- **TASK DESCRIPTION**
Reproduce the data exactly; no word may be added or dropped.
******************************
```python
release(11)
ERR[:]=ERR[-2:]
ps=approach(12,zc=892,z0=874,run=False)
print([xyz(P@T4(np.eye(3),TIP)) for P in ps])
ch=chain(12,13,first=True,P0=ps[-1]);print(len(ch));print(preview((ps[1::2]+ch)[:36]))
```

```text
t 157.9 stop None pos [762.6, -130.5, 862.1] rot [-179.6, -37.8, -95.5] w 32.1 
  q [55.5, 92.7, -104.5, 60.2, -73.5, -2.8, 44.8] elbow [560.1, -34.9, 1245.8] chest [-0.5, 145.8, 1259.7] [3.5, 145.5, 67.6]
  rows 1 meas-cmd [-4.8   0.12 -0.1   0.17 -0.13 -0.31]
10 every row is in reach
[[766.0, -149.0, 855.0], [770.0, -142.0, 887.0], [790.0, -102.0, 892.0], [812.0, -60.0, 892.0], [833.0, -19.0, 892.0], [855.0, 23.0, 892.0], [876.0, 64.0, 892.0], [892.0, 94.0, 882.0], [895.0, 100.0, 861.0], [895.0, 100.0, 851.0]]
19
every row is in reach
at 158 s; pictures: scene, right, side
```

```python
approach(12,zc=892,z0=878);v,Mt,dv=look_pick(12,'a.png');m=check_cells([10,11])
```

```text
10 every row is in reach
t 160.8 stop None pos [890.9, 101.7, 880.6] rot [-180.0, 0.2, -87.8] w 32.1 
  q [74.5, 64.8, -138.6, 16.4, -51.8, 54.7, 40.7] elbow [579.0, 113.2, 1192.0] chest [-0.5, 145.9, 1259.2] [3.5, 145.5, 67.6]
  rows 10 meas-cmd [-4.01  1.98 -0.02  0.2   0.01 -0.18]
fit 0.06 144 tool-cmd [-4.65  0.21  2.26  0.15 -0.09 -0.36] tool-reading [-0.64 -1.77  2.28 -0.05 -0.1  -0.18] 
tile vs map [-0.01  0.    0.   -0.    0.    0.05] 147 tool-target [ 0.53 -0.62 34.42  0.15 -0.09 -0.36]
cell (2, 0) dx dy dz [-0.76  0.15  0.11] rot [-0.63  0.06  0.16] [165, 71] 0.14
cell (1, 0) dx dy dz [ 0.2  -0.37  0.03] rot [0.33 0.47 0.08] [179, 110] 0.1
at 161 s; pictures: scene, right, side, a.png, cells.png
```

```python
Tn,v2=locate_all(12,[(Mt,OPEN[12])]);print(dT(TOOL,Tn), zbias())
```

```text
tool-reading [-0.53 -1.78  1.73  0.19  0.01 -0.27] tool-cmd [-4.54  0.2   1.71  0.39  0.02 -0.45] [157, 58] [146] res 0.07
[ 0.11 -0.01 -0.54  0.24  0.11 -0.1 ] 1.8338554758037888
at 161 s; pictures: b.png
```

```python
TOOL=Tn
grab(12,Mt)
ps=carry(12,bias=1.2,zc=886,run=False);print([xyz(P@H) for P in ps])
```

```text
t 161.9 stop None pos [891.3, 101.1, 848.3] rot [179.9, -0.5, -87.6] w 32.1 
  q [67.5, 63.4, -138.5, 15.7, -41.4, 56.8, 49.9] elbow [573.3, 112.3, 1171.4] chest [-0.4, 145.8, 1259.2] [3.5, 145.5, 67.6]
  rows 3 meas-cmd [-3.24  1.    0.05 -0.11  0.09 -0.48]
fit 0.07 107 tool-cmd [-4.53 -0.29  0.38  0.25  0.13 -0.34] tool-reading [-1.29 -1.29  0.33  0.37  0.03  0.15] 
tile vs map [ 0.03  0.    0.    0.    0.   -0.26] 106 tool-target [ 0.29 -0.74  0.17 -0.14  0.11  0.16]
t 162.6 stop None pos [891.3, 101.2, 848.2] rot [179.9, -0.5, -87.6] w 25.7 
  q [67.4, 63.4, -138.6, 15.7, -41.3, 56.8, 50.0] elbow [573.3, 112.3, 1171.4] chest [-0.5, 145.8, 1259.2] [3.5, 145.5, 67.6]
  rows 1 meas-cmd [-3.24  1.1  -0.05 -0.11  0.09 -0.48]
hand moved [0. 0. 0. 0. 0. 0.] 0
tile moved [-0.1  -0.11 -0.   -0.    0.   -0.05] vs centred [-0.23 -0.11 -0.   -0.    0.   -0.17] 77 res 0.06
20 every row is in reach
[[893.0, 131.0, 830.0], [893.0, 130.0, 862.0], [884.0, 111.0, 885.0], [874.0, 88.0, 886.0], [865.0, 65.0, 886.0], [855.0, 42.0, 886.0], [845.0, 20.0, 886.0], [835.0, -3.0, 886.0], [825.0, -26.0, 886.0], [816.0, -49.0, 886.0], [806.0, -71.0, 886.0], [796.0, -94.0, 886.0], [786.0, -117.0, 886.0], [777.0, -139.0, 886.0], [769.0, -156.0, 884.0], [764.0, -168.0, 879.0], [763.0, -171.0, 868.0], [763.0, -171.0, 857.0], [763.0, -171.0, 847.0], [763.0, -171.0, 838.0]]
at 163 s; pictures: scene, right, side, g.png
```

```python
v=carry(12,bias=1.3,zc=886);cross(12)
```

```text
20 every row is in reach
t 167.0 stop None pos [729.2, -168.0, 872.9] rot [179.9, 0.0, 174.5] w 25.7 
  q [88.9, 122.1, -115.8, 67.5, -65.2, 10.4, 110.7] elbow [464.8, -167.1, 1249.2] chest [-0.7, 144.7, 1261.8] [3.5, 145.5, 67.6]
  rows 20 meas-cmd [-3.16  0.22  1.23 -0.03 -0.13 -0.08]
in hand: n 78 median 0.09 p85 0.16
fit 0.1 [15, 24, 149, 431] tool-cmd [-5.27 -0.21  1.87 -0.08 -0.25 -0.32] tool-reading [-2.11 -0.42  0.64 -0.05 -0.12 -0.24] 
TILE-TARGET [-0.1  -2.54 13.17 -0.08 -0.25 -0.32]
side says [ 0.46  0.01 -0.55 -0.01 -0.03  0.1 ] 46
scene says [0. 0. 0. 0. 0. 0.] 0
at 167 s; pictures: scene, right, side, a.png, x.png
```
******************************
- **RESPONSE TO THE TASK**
```python
release(11)
ERR[:]=ERR[-2:]
ps=approach(12,zc=892,z0=874,run=False)
print([xyz(P@T4(np.eye(3),TIP)) for P in ps])
ch=chain(12,13,first=True,P0=ps[-1]);print(len(ch));print(preview((ps[1::2]+ch)[:36]))
```

```text
t 157.9 stop None pos [762.6, -130.5, 862.1] rot [-179.6, -37.8, -95.5] w 32.1 
  q [55.5, 92.7, -104.5, 60.2, -73.5, -2.8, 44.8] elbow [560.1, -34.9, 1245.8] chest [-0.5, 145.8, 1259.7] [3.5, 145.5, 67.6]
  rows 1 meas-cmd [-4.8   0.12 -0.1   0.17 -0.13 -0.31]
10 every row is in reach
[[766.0, -149.0, 855.0], [770.0, -142.0, 887.0], [790.0, -102.0, 892.0], [812.0, -60.0, 892.0], [833.0, -19.0, 892.0], [855.0, 23.0, 892.0], [876.0, 64.0, 892.0], [892.0, 94.0, 882.0], [895.0, 100.0, 861.0], [895.0, 100.0, 851.0]]
19
every row is in reach
at 158 s; pictures: scene, right, side
```

```python
approach(12,zc=892,z0=878);v,Mt,dv=look_pick(12,'a.png');m=check_cells([10,11])
```

```text
10 every row is in reach
t 160.8 stop None pos [890.9, 101.7, 880.6] rot [-180.0, 0.2, -87.8] w 32.1 
  q [74.5, 64.8, -138.6, 16.4, -51.8, 54.7, 40.7] elbow [579.0, 113.2, 1192.0] chest [-0.5, 145.9, 1259.2] [3.5, 145.5, 67.6]
  rows 10 meas-cmd [-4.01  1.98 -0.02  0.2   0.01 -0.18]
fit 0.06 144 tool-cmd [-4.65  0.21  2.26  0.15 -0.09 -0.36] tool-reading [-0.64 -1.77  2.28 -0.05 -0.1  -0.18] 
tile vs map [-0.01  0.    0.   -0.    0.    0.05] 147 tool-target [ 0.53 -0.62 34.42  0.15 -0.09 -0.36]
cell (2, 0) dx dy dz [-0.76  0.15  0.11] rot [-0.63  0.06  0.16] [165, 71] 0.14
cell (1, 0) dx dy dz [ 0.2  -0.37  0.03] rot [0.33 0.47 0.08] [179, 110] 0.1
at 161 s; pictures: scene, right, side, a.png, cells.png
```

```python
Tn,v2=locate_all(12,[(Mt,OPEN[12])]);print(dT(TOOL,Tn), zbias())
```

```text
tool-reading [-0.53 -1.78  1.73  0.19  0.01 -0.27] tool-cmd [-4.54  0.2   1.71  0.39  0.02 -0.45] [157, 58] [146] res 0.07
[ 0.11 -0.01 -0.54  0.24  0.11 -0.1 ] 1.8338554758037888
at 161 s; pictures: b.png
```

```python
TOOL=Tn
grab(12,Mt)
ps=carry(12,bias=1.2,zc=886,run=False);print([xyz(P@H) for P in ps])
```

```text
t 161.9 stop None pos [891.3, 101.1, 848.3] rot [179.9, -0.5, -87.6] w 32.1 
  q [67.5, 63.4, -138.5, 15.7, -41.4, 56.8, 49.9] elbow [573.3, 112.3, 1171.4] chest [-0.4, 145.8, 1259.2] [3.5, 145.5, 67.6]
  rows 3 meas-cmd [-3.24  1.    0.05 -0.11  0.09 -0.48]
fit 0.07 107 tool-cmd [-4.53 -0.29  0.38  0.25  0.13 -0.34] tool-reading [-1.29 -1.29  0.33  0.37  0.03  0.15] 
tile vs map [ 0.03  0.    0.    0.    0.   -0.26] 106 tool-target [ 0.29 -0.74  0.17 -0.14  0.11  0.16]
t 162.6 stop None pos [891.3, 101.2, 848.2] rot [179.9, -0.5, -87.6] w 25.7 
  q [67.4, 63.4, -138.6, 15.7, -41.3, 56.8, 50.0] elbow [573.3, 112.3, 1171.4] chest [-0.5, 145.8, 1259.2] [3.5, 145.5, 67.6]
  rows 1 meas-cmd [-3.24  1.1  -0.05 -0.11  0.09 -0.48]
hand moved [0. 0. 0. 0. 0. 0.] 0
tile moved [-0.1  -0.11 -0.   -0.    0.   -0.05] vs centred [-0.23 -0.11 -0.   -0.    0.   -0.17] 77 res 0.06
20 every row is in reach
[[893.0, 131.0, 830.0], [893.0, 130.0, 862.0], [884.0, 111.0, 885.0], [874.0, 88.0, 886.0], [865.0, 65.0, 886.0], [855.0, 42.0, 886.0], [845.0, 20.0, 886.0], [835.0, -3.0, 886.0], [825.0, -26.0, 886.0], [816.0, -49.0, 886.0], [806.0, -71.0, 886.0], [796.0, -94.0, 886.0], [786.0, -117.0, 886.0], [777.0, -139.0, 886.0], [769.0, -156.0, 884.0], [764.0, -168.0, 879.0], [763.0, -171.0, 868.0], [763.0, -171.0, 857.0], [763.0, -171.0, 847.0], [763.0, -171.0, 838.0]]
at 163 s; pictures: scene, right, side, g.png
```

```python
v=carry(12,bias=1.3,zc=886);cross(12)
```

```text
20 every row is in reach
t 167.0 stop None pos [729.2, -168.0, 872.9] rot [179.9, 0.0, 174.5] w 25.7 
  q [88.9, 122.1, -115.8, 67.5, -65.2, 10.4, 110.7] elbow [464.8, -167.1, 1249.2] chest [-0.7, 144.7, 1261.8] [3.5, 145.5, 67.6]
  rows 20 meas-cmd [-3.16  0.22  1.23 -0.03 -0.13 -0.08]
in hand: n 78 median 0.09 p85 0.16
fit 0.1 [15, 24, 149, 431] tool-cmd [-5.27 -0.21  1.87 -0.08 -0.25 -0.32] tool-reading [-2.11 -0.42  0.64 -0.05 -0.12 -0.24] 
TILE-TARGET [-0.1  -2.54 13.17 -0.08 -0.25 -0.32]
side says [ 0.46  0.01 -0.55 -0.01 -0.03  0.1 ] 46
scene says [0. 0. 0. 0. 0. 0.] 0
at 167 s; pictures: scene, right, side, a.png, x.png
```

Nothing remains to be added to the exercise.